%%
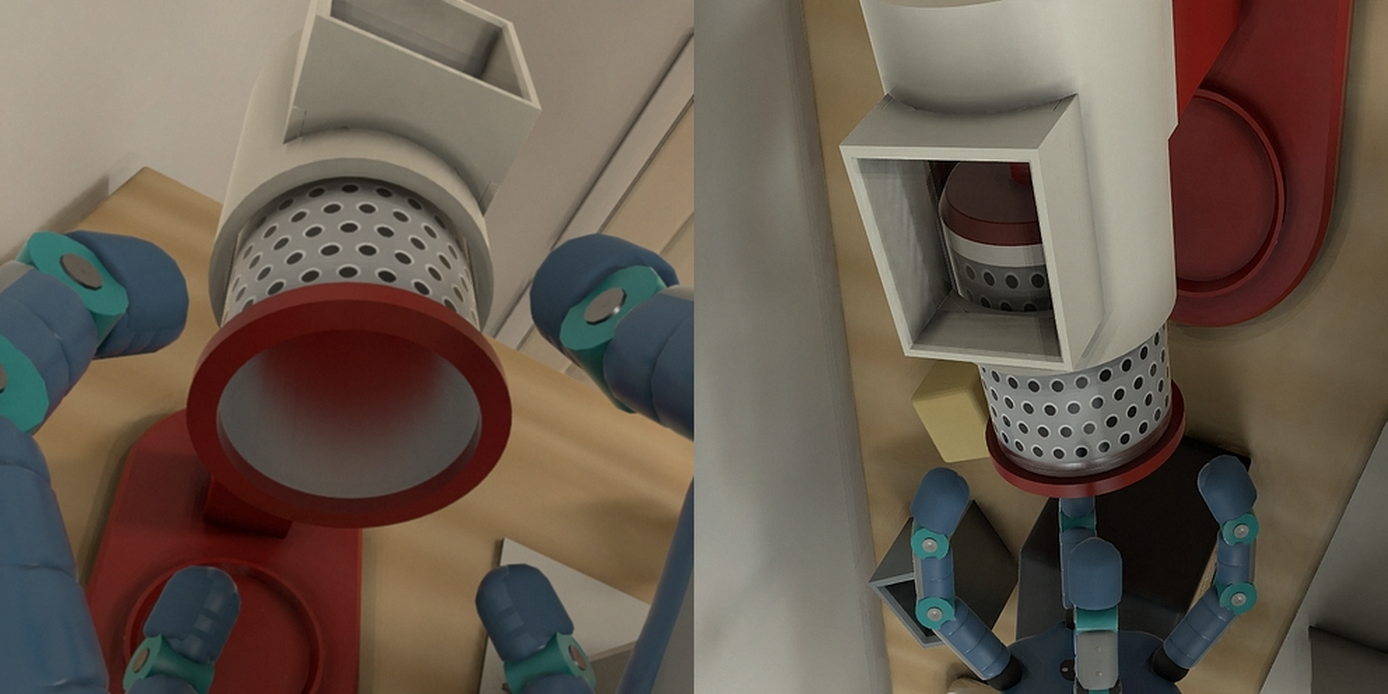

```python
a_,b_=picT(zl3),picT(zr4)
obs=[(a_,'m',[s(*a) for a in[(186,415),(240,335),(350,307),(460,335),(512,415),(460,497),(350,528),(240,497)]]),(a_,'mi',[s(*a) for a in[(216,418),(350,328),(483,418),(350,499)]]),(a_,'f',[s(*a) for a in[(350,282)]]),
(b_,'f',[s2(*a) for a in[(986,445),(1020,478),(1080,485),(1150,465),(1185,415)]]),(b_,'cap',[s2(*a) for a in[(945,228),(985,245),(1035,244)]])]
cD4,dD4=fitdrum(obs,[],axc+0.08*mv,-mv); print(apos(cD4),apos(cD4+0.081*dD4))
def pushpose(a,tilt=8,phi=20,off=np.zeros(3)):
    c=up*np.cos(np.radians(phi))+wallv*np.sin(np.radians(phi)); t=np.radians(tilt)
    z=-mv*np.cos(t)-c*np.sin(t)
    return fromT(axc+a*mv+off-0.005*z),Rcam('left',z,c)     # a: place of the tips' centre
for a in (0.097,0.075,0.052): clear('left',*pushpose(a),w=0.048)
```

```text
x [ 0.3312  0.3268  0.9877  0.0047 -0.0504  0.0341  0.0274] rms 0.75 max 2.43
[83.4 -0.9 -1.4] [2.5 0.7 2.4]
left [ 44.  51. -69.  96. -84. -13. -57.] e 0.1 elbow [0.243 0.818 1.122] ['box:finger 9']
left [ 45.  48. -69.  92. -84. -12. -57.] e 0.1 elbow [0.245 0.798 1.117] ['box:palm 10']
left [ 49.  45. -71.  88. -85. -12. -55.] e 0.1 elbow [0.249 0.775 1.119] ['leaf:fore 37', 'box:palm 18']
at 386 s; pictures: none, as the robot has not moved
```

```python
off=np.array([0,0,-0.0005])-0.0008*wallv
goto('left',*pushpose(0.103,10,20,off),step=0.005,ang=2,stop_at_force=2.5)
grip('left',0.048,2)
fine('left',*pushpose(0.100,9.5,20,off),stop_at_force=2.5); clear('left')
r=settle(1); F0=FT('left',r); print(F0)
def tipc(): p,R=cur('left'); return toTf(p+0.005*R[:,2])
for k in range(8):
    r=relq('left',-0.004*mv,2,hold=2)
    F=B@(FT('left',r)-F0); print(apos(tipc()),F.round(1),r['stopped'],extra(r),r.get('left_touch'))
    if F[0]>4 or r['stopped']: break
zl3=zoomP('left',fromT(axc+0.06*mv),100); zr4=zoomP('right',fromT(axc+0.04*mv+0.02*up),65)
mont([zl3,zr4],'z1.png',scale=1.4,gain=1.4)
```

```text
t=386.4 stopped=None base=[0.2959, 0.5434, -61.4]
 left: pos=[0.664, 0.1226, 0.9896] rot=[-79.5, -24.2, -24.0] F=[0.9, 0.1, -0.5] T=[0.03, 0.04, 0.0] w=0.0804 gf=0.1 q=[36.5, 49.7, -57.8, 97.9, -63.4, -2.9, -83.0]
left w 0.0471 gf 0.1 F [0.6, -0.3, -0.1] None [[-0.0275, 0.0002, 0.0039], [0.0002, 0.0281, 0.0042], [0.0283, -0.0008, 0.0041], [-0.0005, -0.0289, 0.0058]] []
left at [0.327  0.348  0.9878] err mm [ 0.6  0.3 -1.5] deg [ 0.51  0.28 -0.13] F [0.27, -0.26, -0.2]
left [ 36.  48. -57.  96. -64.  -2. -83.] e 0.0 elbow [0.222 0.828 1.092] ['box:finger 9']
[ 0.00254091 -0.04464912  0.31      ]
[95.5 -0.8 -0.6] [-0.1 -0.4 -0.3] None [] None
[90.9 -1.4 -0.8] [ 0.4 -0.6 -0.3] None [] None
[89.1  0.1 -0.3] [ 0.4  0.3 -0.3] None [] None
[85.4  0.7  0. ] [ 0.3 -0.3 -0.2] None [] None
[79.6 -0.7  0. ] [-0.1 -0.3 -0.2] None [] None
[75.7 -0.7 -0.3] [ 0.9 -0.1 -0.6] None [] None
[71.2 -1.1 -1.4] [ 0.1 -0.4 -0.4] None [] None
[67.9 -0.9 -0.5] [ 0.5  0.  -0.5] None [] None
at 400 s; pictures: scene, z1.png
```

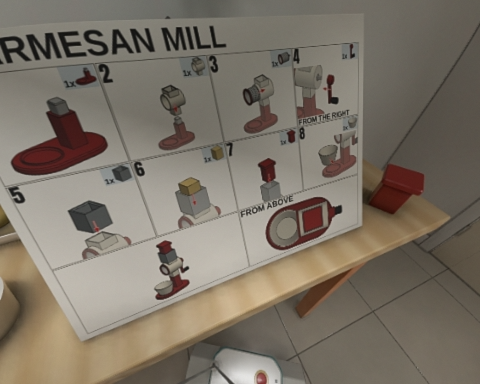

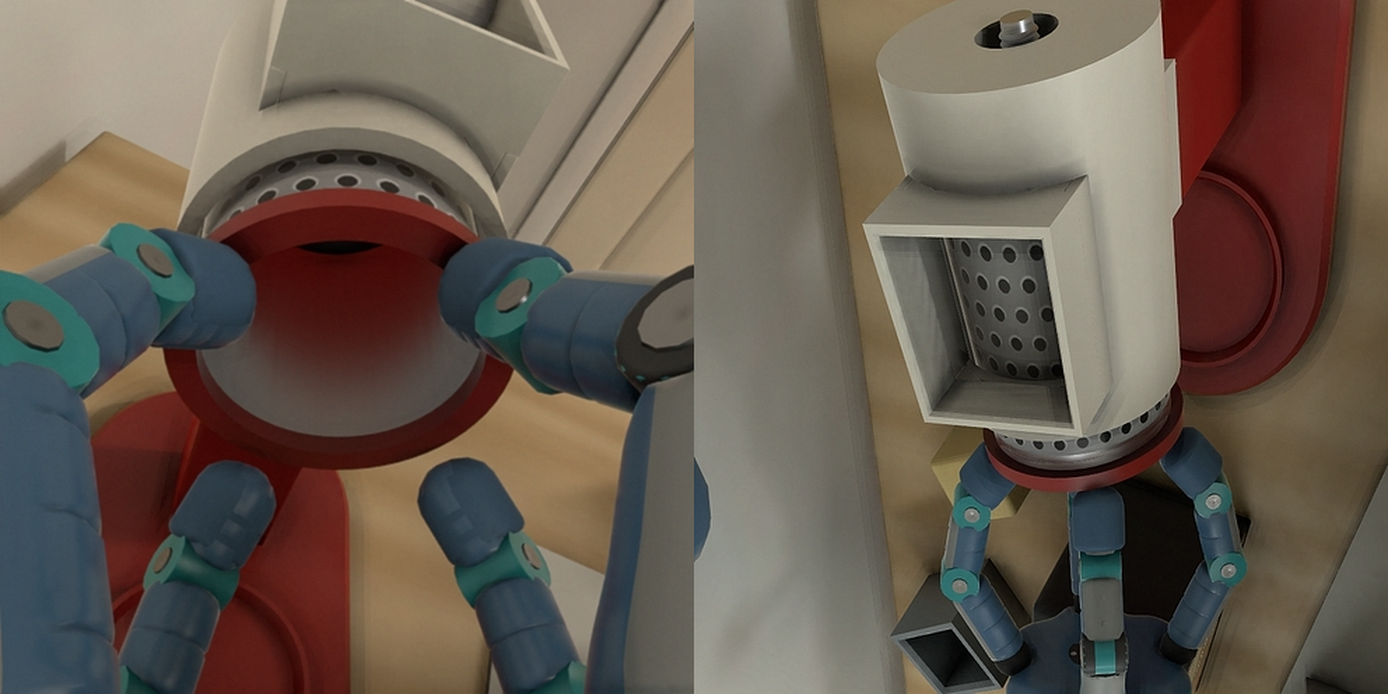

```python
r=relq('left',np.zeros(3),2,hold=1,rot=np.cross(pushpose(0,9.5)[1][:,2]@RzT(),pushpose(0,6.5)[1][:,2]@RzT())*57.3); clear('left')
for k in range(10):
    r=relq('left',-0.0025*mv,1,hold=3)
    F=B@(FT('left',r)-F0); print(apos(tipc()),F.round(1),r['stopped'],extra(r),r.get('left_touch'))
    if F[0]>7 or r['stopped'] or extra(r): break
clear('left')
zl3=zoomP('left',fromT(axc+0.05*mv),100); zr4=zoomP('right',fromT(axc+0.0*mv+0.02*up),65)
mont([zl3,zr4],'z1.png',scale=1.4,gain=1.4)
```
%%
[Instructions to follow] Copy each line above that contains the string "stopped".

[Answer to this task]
    F=B@(FT('left',r)-F0); print(apos(tipc()),F.round(1),r['stopped'],extra(r),r.get('left_touch'))
    if F[0]>4 or r['stopped']: break
t=386.4 stopped=None base=[0.2959, 0.5434, -61.4]
    F=B@(FT('left',r)-F0); print(apos(tipc()),F.round(1),r['stopped'],extra(r),r.get('left_touch'))
    if F[0]>7 or r['stopped'] or extra(r): break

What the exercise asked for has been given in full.